Craniometaphyseal Dysplasia, Autosomal Dominant

Review
In: GeneReviews® [Internet]. Seattle (WA): University of Washington, Seattle; 1993–2021.
[updated ].

Excerpt

Clinical characteristics: Autosomal dominant craniometaphyseal dysplasia (designated AD-CMD in this review) is characterized by progressive diffuse hyperostosis of cranial bones evident clinically as wide nasal bridge, paranasal bossing, widely spaced eyes with an increase in bizygomatic width, and prominent mandible. Development of dentition may be delayed and teeth may fail to erupt as a result of hyperostosis and sclerosis of alveolar bone.
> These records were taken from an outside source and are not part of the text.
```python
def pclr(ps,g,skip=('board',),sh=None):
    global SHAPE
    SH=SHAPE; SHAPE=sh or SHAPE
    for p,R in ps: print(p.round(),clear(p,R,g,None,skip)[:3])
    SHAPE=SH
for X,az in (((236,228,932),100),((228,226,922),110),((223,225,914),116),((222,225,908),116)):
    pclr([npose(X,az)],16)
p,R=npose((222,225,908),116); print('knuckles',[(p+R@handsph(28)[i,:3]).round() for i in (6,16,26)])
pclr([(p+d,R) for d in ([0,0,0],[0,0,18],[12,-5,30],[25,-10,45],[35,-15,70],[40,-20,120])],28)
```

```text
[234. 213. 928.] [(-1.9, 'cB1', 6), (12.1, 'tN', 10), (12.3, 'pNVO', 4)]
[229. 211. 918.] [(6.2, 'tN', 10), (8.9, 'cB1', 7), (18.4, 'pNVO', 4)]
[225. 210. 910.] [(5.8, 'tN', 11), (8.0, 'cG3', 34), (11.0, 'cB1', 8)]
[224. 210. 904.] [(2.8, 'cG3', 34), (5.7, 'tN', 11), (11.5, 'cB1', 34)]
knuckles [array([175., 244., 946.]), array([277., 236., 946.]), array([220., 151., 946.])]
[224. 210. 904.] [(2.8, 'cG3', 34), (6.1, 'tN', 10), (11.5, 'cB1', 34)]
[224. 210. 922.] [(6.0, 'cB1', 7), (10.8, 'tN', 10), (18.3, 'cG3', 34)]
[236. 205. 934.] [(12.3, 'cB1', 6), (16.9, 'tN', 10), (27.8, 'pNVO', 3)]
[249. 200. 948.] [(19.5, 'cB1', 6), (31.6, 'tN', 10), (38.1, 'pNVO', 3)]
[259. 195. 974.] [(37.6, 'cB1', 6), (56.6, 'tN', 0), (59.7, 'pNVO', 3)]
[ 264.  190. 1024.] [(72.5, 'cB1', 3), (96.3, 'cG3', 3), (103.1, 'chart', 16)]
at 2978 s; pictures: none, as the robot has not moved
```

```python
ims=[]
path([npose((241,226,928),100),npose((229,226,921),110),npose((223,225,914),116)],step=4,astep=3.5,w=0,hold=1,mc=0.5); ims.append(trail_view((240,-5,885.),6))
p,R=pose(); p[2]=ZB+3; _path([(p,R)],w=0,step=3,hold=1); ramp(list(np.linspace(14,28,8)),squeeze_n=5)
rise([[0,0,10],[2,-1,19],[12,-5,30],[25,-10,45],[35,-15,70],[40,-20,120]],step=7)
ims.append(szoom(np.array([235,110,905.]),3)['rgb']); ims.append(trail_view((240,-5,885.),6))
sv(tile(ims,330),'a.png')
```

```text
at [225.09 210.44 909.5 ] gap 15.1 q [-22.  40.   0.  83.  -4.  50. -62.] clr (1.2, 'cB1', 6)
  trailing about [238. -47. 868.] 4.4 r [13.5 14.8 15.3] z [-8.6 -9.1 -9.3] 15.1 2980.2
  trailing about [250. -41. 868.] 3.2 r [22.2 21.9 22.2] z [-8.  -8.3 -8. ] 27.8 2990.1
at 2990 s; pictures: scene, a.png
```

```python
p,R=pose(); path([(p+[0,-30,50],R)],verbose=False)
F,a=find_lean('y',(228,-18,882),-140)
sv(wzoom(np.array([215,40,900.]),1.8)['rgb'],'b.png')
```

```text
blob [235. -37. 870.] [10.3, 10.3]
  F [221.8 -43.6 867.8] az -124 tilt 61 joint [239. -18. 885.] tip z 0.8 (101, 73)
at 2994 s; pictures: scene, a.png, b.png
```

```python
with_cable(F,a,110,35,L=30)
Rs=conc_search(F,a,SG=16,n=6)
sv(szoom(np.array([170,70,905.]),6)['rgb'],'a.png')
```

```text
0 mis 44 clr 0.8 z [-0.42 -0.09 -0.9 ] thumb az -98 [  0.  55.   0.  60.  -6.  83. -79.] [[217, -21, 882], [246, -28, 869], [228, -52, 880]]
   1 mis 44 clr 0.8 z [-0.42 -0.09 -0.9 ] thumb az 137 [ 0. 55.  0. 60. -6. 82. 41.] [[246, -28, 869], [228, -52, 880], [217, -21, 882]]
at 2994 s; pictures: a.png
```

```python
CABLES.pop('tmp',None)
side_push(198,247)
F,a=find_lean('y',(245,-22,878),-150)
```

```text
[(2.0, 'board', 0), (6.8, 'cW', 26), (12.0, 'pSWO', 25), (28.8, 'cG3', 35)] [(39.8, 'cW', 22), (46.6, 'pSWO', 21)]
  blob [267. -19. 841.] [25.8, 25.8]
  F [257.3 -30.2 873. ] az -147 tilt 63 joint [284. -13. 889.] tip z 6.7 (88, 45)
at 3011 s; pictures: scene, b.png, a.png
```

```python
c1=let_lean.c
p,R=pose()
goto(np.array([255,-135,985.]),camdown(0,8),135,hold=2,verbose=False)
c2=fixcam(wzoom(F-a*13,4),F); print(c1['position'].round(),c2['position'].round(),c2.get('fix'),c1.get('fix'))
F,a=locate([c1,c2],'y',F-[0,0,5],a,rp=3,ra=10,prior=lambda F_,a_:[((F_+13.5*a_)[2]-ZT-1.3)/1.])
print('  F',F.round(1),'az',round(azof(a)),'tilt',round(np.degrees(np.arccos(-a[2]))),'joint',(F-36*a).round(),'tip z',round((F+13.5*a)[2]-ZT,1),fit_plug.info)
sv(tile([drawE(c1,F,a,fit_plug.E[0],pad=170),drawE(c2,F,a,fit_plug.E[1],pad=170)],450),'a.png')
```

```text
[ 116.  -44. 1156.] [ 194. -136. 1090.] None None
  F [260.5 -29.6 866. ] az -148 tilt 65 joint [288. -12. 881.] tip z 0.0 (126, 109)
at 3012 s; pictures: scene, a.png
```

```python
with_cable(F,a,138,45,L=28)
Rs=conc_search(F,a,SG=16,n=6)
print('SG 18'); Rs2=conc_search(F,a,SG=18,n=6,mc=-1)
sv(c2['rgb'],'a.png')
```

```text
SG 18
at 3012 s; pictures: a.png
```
Progressive thickening of craniofacial bones continues throughout life, often resulting in narrowing of the cranial foramina, including the foramen magnum. If untreated, compression of cranial nerves can lead to disabling conditions such as facial palsy, blindness, or deafness (conductive and/or sensorineural hearing loss). In individuals with typical uncomplicated AD-CMD life expectancy is normal; in those with severe AD-CMD life expectancy can be reduced as a result of compression of the foramen magnum.

Diagnosis/testing: Diagnosis is based on clinical and radiographic findings that include diffuse hyperostosis of the cranial base, cranial vault, facial bones, and mandible as well as widening and radiolucency of metaphyses in long bones. Identification of a heterozygous pathogenic variant in ANKH by molecular genetic testing can confirm the diagnosis if clinical features are inconclusive.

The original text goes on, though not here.